BitC-3DGS: High-Capacity 3D Gaussian Splatting Watermarking via Bit Compression

Source: arXiv:2605.29583 · Published 2026-05-28 · By Yuquan Bi, Baosheng Yu, Yingke Lei, Jianwei Yang, Hongsong Wang, Jie Gui et al.

TL;DR

This paper addresses the problem of embedding high-capacity watermarks into 3D Gaussian Splatting (3DGS) assets to enable robust ownership and provenance verification in large-scale 3D content pipelines. Prior semantic watermarking methods using pre-trained CLIP text encoders are limited to 77-bit messages due to CLIP's fixed token context length. The key innovation is BitC-3DGS, a framework that compresses multiple bits into each semantic token, overcoming this limit and enabling watermark messages beyond 77 bits. To decode compressed messages, a novel dual-branch decoder jointly predicts the chunk-level token indices and the bit-level representation, improving message recovery accuracy. Additionally, a hard-message sampling strategy progressively prioritizes difficult bit patterns during decoder training to mitigate fixed-subset bias and improve generalization. Experiments on synthetic Blender and real LLFF 3D datasets demonstrate that BitC-3DGS can embed and recover 128-bit watermarks with accuracy comparable to 64-bit messages in prior work while maintaining high rendering fidelity (PSNR, SSIM, LPIPS). The approach outperforms state-of-the-art 3DGS watermarking baselines in capacity, robustness to visual and geometric distortions, and recovery of unseen messages.

Key findings

• BitC-3DGS supports 128-bit watermark capacity with decoding accuracy (~91.4%) comparable to prior methods’ 64-bit (~95.07%) performance (Table II).
• At 64 bits, BitC-3DGS achieves 97.9% bit accuracy [In] vs 95.07% for GuardSplat baseline (Table I).
• Hard-message sampling reduces the performance gap between seen and unseen messages from 4.29% to 1.18% at 64 bits, demonstrating improved generalization (Table IV).
• Bit-compressed tokenization groups multiple bits per token, increasing payload under the fixed 77-token CLIP context length.
• Dual-branch decoder jointly optimizes chunk-level cross-entropy loss and bit-level BCE loss, improving decoding reliability.
• BitC-3DGS maintains high rendering quality—e.g., at 128 bits, PSNR increases from 33.01 to 34.32 and LPIPS decreases from 0.0099 to 0.0068 vs. baseline (Table II).
• Robustness tests under seven 2D perturbations and three 3D geometric attacks show BitC-3DGS consistently outperforms previous methods, maintaining >94% decoding accuracy under combined distortions (Table III).
• BitC-3DGS outperforms a strong baseline of GuardSplat augmented with bit compression, confirming the necessity of both compression and specialized decoding.

Threat model

The adversary is assumed to have access to rendered 2D views of the watermarked 3DGS asset but not to the internal 3D representation or embedding secret. They may attempt common visual or geometric distortions (cropping, noise, pruning), but cannot remove or overwrite the watermark without degrading rendering quality. The watermark must be recoverable from arbitrary viewpoints and robust to such perturbations. The adversary cannot manipulate the pretrained CLIP encoder or decoder used for embedding and extraction.

Methodology — deep read

The paper begins by defining the threat model of embedding high-capacity watermarks into 3D Gaussian Splatting (3DGS) representations such that ownership information can be reliably extracted from rendered views, even under distortions and transformations in 2D and 3D.

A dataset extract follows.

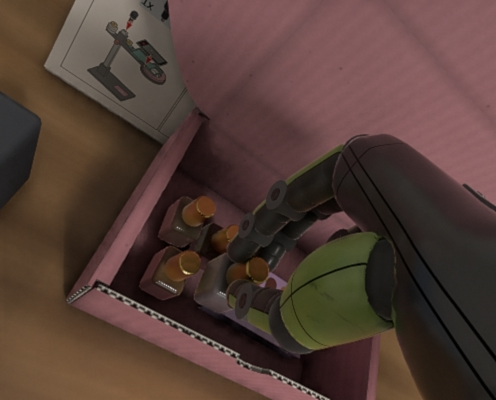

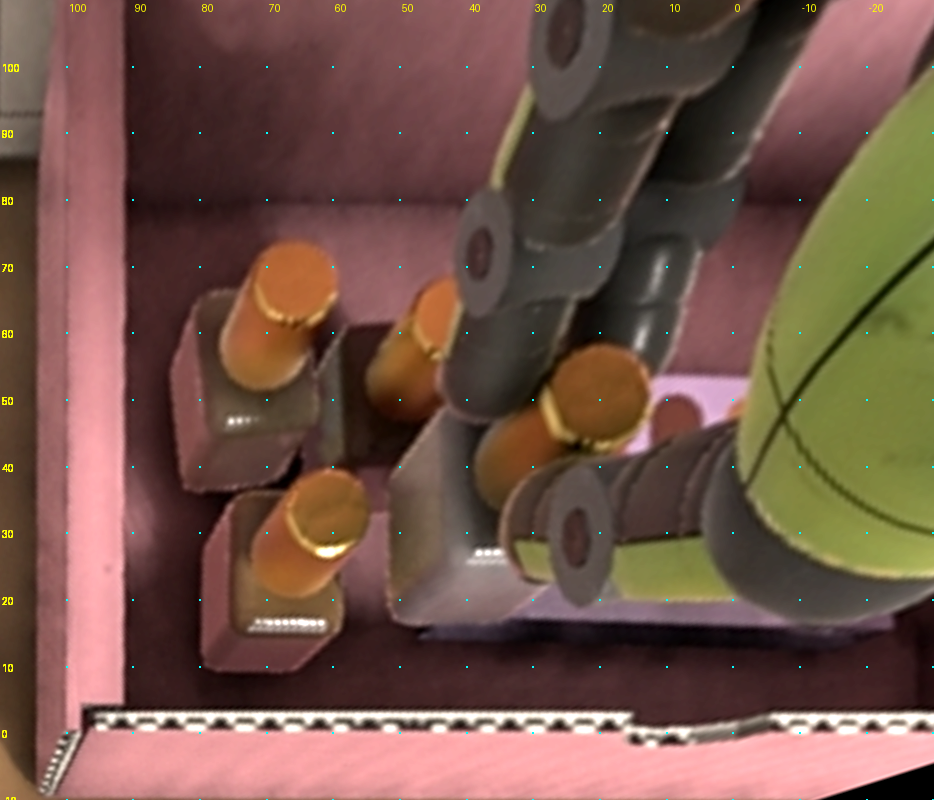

Data consists of two benchmark datasets: Blender (8 synthetic objects with controlled camera trajectories) and LLFF (7 real-world scenes with handheld captures). For each, models are evaluated on 200 held-out views using standard splits, measuring bit recovery accuracy, rendering fidelity (PSNR, SSIM, LPIPS), and robustness to various attacks.

The core architecture includes a bit-compressed tokenization scheme: a binary message of length L is split into C chunks of n bits, each chunk mapped to one of 2^n semantic tokens from the CLIP vocabulary via a deterministic position-aware lookup table. This compresses multiple bits per token, overcoming CLIP's 77-token limit. The token sequence is zero-padded to 77 tokens for encoding.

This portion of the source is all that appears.